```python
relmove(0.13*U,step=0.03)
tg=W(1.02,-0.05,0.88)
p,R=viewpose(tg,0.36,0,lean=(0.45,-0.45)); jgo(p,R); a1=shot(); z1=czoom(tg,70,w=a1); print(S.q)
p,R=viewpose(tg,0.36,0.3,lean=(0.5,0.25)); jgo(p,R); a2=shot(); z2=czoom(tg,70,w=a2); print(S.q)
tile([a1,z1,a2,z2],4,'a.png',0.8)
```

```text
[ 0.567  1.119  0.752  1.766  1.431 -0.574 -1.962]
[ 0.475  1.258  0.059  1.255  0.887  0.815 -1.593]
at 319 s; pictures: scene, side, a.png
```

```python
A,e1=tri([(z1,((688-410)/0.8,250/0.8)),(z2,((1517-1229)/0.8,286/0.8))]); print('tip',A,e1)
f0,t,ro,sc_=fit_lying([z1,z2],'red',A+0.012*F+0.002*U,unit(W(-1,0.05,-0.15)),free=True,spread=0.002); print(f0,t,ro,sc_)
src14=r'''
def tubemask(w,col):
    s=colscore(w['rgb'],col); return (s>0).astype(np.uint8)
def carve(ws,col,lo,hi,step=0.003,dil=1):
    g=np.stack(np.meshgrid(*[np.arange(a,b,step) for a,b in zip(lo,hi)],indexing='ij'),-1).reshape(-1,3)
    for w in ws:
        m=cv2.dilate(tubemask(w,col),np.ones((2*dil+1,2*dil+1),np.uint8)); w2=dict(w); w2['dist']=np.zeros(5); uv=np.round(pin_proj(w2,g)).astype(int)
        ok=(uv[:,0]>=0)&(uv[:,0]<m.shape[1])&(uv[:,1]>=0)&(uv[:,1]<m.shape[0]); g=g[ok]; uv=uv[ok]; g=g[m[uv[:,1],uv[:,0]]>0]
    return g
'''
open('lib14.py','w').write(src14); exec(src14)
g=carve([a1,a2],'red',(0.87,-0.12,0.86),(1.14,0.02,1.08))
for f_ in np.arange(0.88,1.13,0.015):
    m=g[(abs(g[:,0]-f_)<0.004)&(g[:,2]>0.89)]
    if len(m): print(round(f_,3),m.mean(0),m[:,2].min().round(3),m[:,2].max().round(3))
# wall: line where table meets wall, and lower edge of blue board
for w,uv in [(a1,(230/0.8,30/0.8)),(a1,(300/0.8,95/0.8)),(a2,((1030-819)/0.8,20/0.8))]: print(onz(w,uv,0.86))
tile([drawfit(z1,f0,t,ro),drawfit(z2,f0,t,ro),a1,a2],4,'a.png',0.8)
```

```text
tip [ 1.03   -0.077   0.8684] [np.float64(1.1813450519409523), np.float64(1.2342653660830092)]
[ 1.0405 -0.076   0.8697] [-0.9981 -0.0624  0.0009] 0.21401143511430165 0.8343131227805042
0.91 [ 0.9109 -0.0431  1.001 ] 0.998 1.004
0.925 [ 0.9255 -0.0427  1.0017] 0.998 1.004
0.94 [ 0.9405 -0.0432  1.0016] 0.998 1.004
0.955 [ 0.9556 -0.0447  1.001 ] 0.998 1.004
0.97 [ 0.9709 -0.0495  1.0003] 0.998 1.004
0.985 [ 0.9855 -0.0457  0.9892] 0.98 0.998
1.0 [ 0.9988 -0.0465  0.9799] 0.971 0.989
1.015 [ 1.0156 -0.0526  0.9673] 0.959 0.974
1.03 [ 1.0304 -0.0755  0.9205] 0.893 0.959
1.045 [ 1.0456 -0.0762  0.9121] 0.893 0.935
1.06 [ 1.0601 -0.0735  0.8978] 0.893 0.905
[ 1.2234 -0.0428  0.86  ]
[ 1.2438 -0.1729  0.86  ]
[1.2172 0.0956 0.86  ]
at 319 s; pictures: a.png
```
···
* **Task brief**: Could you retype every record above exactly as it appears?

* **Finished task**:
```python
relmove(0.13*U,step=0.03)
tg=W(1.02,-0.05,0.88)
p,R=viewpose(tg,0.36,0,lean=(0.45,-0.45)); jgo(p,R); a1=shot(); z1=czoom(tg,70,w=a1); print(S.q)
p,R=viewpose(tg,0.36,0.3,lean=(0.5,0.25)); jgo(p,R); a2=shot(); z2=czoom(tg,70,w=a2); print(S.q)
tile([a1,z1,a2,z2],4,'a.png',0.8)
```

```text
[ 0.567  1.119  0.752  1.766  1.431 -0.574 -1.962]
[ 0.475  1.258  0.059  1.255  0.887  0.815 -1.593]
at 319 s; pictures: scene, side, a.png
```

```python
A,e1=tri([(z1,((688-410)/0.8,250/0.8)),(z2,((1517-1229)/0.8,286/0.8))]); print('tip',A,e1)
f0,t,ro,sc_=fit_lying([z1,z2],'red',A+0.012*F+0.002*U,unit(W(-1,0.05,-0.15)),free=True,spread=0.002); print(f0,t,ro,sc_)
src14=r'''
def tubemask(w,col):
    s=colscore(w['rgb'],col); return (s>0).astype(np.uint8)
def carve(ws,col,lo,hi,step=0.003,dil=1):
    g=np.stack(np.meshgrid(*[np.arange(a,b,step) for a,b in zip(lo,hi)],indexing='ij'),-1).reshape(-1,3)
    for w in ws:
        m=cv2.dilate(tubemask(w,col),np.ones((2*dil+1,2*dil+1),np.uint8)); w2=dict(w); w2['dist']=np.zeros(5); uv=np.round(pin_proj(w2,g)).astype(int)
        ok=(uv[:,0]>=0)&(uv[:,0]<m.shape[1])&(uv[:,1]>=0)&(uv[:,1]<m.shape[0]); g=g[ok]; uv=uv[ok]; g=g[m[uv[:,1],uv[:,0]]>0]
    return g
'''
open('lib14.py','w').write(src14); exec(src14)
g=carve([a1,a2],'red',(0.87,-0.12,0.86),(1.14,0.02,1.08))
for f_ in np.arange(0.88,1.13,0.015):
    m=g[(abs(g[:,0]-f_)<0.004)&(g[:,2]>0.89)]
    if len(m): print(round(f_,3),m.mean(0),m[:,2].min().round(3),m[:,2].max().round(3))
# wall: line where table meets wall, and lower edge of blue board
for w,uv in [(a1,(230/0.8,30/0.8)),(a1,(300/0.8,95/0.8)),(a2,((1030-819)/0.8,20/0.8))]: print(onz(w,uv,0.86))
tile([drawfit(z1,f0,t,ro),drawfit(z2,f0,t,ro),a1,a2],4,'a.png',0.8)
```

```text
tip [ 1.03   -0.077   0.8684] [np.float64(1.1813450519409523), np.float64(1.2342653660830092)]
[ 1.0405 -0.076   0.8697] [-0.9981 -0.0624  0.0009] 0.21401143511430165 0.8343131227805042
0.91 [ 0.9109 -0.0431  1.001 ] 0.998 1.004
0.925 [ 0.9255 -0.0427  1.0017] 0.998 1.004
0.94 [ 0.9405 -0.0432  1.0016] 0.998 1.004
0.955 [ 0.9556 -0.0447  1.001 ] 0.998 1.004
0.97 [ 0.9709 -0.0495  1.0003] 0.998 1.004
0.985 [ 0.9855 -0.0457  0.9892] 0.98 0.998
1.0 [ 0.9988 -0.0465  0.9799] 0.971 0.989
1.015 [ 1.0156 -0.0526  0.9673] 0.959 0.974
1.03 [ 1.0304 -0.0755  0.9205] 0.893 0.959
1.045 [ 1.0456 -0.0762  0.9121] 0.893 0.935
1.06 [ 1.0601 -0.0735  0.8978] 0.893 0.905
[ 1.2234 -0.0428  0.86  ]
[ 1.2438 -0.1729  0.86  ]
[1.2172 0.0956 0.86  ]
at 319 s; pictures: a.png
```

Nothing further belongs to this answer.